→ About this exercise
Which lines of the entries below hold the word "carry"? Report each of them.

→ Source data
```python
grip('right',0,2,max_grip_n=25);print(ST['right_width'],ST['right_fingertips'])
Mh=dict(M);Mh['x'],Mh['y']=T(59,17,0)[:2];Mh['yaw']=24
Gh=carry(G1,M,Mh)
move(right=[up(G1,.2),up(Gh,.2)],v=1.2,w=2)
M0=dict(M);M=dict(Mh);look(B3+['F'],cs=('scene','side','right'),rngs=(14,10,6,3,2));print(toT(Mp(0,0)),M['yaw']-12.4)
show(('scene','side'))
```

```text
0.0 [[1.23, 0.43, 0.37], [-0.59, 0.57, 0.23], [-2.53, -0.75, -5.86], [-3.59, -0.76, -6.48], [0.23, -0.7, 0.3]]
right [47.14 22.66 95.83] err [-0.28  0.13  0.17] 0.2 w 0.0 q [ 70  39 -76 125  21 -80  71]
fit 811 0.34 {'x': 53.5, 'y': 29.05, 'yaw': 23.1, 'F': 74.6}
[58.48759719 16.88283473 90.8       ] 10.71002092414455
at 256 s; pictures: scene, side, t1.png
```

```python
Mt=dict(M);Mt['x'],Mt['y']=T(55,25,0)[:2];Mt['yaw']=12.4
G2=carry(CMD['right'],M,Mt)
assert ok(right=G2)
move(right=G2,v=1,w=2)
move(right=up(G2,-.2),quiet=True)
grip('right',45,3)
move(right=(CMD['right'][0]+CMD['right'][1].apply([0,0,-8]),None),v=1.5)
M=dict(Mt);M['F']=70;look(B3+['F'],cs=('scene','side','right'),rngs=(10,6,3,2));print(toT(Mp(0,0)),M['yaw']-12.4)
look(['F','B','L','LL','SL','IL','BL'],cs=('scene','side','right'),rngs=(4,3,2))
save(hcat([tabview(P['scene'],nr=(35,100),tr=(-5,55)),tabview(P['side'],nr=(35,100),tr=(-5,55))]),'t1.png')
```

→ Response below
Gh=carry(G1,M,Mh)
G2=carry(CMD['right'],M,Mt)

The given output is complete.